The current numbers paint a rather benign picture, as core inflation in the United States has been growing at a modest annual rate of 1.1 per cent.

Even when volatile food and energy prices are factored in, overall consumer prices rose just 2.1 per cent over the year through February, the most recent period for which data are available.

Yet the market appears to be looking past this information. Since the end of December, investors have been pulling money out of mutual funds that invest in assets that fare poorly when inflation kicks up, like intermediate-term bonds and cash, according to an analysis of fund flows by Bank of America Merrill Lynch Global Equity Research.

At the same time, they've been pouring money into funds that invest in traditional inflation plays. Those include Treasury inflation-protected securities, commodities and, of course, stocks.

Equity funds alone have drawn US$30 billion in net inflows since the end of December, according to the Investment Company Institute, the fund industry trade group.

Of course, there is still a debate over whether these shifts make sense. Worrisome levels of inflation may not materialise at all.

Economists at IHS Global Insight, for example, are forecasting that consumer prices will grow at only around 2 per cent a year from 2012 through 2014. They say they believe that wage growth will be muted in a sluggish job recovery. My comments: You gotta be kidding. Inflation will hit US quickly, just like in 2007.

But some strategists are bracing for an inflation jump. Jason Hsu, chief investment officer at Research Affiliates, a consulting firm in Newport Beach, California, said he expected the numbers to rise in a little more than a year from now.

'We're talking about inflation hovering in the 4 per cent area,' he said, with a risk of it moving even higher. He pointed to the flood of stimulus that's been pumped into the economy by governments throughout the world.

Some central banks overseas have already reversed course and are raising rates to keep a lid on prices. The European Central Bank made such a move last week, citing worrisome levels of inflation in food and energy costs.

Even if Mr Hsu is right, though, there is still the question of how effective stocks will be in protecting portfolios amid rising consumer prices.

Historically, stocks have been regarded as a decent inflation hedge - at least relative to bonds and cash - because stock returns have outpaced inflation for most of the past century.

Yet it's not always the case. Ned Davis Research, based in Venice, Florida, recently analysed how the market performed in different inflationary environments over the past four decades.

While the Standard & Poor's (S&P) 500-stock index posted double-digit gains, on average, when inflation has been between one and 4 per cent, stocks fell at an annualised rate of 1.4 per cent when inflation jumped to between 4 and 9 per cent.

What's more, in periods when the inflation rate is accelerating, not all types of stocks perform the same way.

Sam Stovall, chief investment strategist at S&P's Equity Research, looked at periods since 1970 when the year-over-year change in the consumer price index was accelerating.

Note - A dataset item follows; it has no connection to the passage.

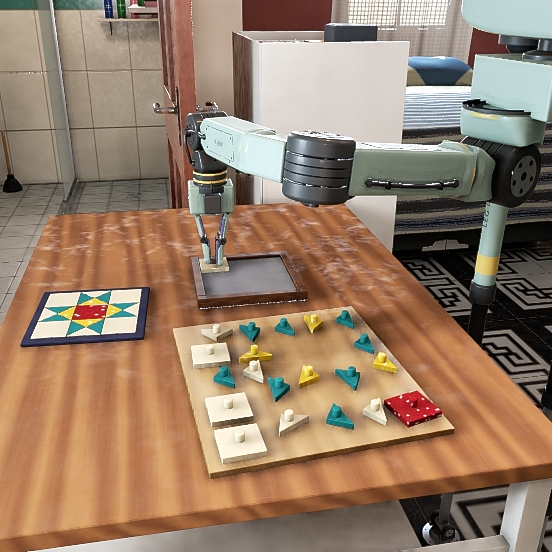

He found eight such sustained periods, and saw that half of the 10 market sectors, on average, gained ground during those times; the others declined or were flat.

Which types of equities are likely to outperform if inflation starts to heat up this time? Mr Hsu says he thinks large, domestically based multinational companies would look attractive if inflation really took off and the US dollar continued to weaken against other major currencies.

Although a weaker US dollar would effectively raise the cost of goods imported from overseas, it would lower prices for exports, thus benefiting the American multinationals My comments: I agree to a certain extent. US companies are usually brand owners, like YUM (KFC), Apple. So they are able to raise prices without the threat of consumers defecting to competitors. Asian companies do not have strong brand names. Android phones have many substitutes, like HTC, Samsung etc.

Aother promising area is dividend-paying stocks, said Kate Warne, investment strategist at Edward Jones in St Louis.

Since 1947, payouts issued by the S&P 500 companies have grown at an annual rate of 5.6 per cent, she said, outpacing the 3.7 per cent inflation rate during the period. But there is another reason to favour dividend payers, she said.

Businesses that stand to thrive during inflationary periods are those that have the power to pass along price increases to their customers.

And companies with growing dividends often have that ability. 'When you think about it,' she said, 'companies that have pricing power - and are thus able to maintain their profit margins - will be able to continue to raise their dividends.'

Brad Sorensen, director of market and sector analysis at Charles Schwab, said pricing power might be focused in certain sectors.

Historically, 'energy companies have proven they can raise prices pretty quickly at the pump if oil climbs', he said.

'On the other end of the spectrum, consumer companies have a hard time passing along price increases on things like clothes because there's so much competition.' If inflation spikes, energy has proved to be a good place to hide. My comments: Absolutely agree. My portfolio is full of commodity companies like energy stocks, e.g. Marathon Oil, Apache Oil, Rosneft, Gazprom, Tatneft.

But if the discussion moves from rising inflation to hyperinflation, other defensive areas of the market like health care and utilities would seem to make sense, Mr Stovall said. My comments: Not sure about that, but my sole healthcare stock, Humana, is doing well.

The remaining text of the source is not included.